Adults have the option to receive sensitive content warnings in Messages now, too. When turned on, you’ll be prompted to pick whether you want to see a photo or video that has been flagged as containing nudity. You’ll also have the option to block the contact. Apple has made its on-device Sensitive Content Analysis available as a framework to developers so they can add it to their apps, too.

But Wait, There’s More

There are other security and privacy features sprinkled throughout macOS Sonoma. A few more worth mentioning are:

  • Website security codes delivered via Mail autofill like they do when you receive a text message in the Messages app
  • Calendar includes a new permission that allows apps to add events but not read events on your calendars
  • The Photos permission alert to allow apps to access your photo library has been updated to tell users how many photos they’ll be giving an app access to if they allow full access
  • The addition of new privacy labeling options for developers so they can explain to users the privacy practices of any third-party SDKs that their apps use


If you cover the tech world long enough, it’s very easy to react cynically to announcements by companies about topics like accessibility. Too many companies talk a good game but are short on follow-through. What’s different about Apple is that it has the track record to back up its words.

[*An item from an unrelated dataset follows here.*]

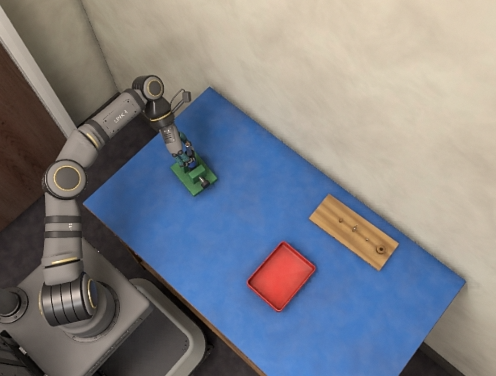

This year is no different. As Apple’s hardware evolves, it poses new accessibility challenges but also opportunities. A great example of what hardware advances are enabling is the fact that some Apple silicon Macs can now be paired with Made for iPhone hearing devices for Mac users with hearing disabilities.

Live Speech lets you type what you want to say, which is then read aloud.

Live Speech lets you type what you want to say, which is then read aloud.

Speech is a big part of Apple’s accessibility story this year, too. Like the iPhone and iPad, Live Speech is available as part of macOS Sonoma. The feature allows users to type what they want to say and have it spoken out loud on FaceTime calls or in person.

To set up a Personal Voice, head to the Accessibility section of System Settings.

To set up a Personal Voice, head to the Accessibility section of System Settings.

For Mac users who are at risk of losing their ability to speak, Personal Voice is also available. The feature can be found in the Accessibility section of System Settings under ‘Speech.’ The first thing you’ll be asked to do is authenticate yourself with Touch ID or your system password. After reading about 150 phrases aloud, which you’re told will take about 15 minutes, your Mac will generate a personal voice for you securely and locally. It takes a while, but then, you’ll be able to use your Personal Voice for Live Speech alongside the system voices built into macOS.

There are other new accessibility features throughout macOS this year, including:

  • Voice Control phonetic spellings that suggest similar sounding words that are spelled differently
  • A Voice Control guide with tips on how to use the feature
  • The addition of VoiceOver to Xcode
  • Improvements to how Siri voices sound at higher speeds and an option to slow Siri’s speech
  • A single place to adjust the text size of several system apps individually or as a group
  • The ability to set automations to pause automatically

There’s always more that can be done to make computers more accessible to an even wider audience, but Sonoma is an excellent example of how Apple has continued to work to make its products more accessible with every new OS release, which I love.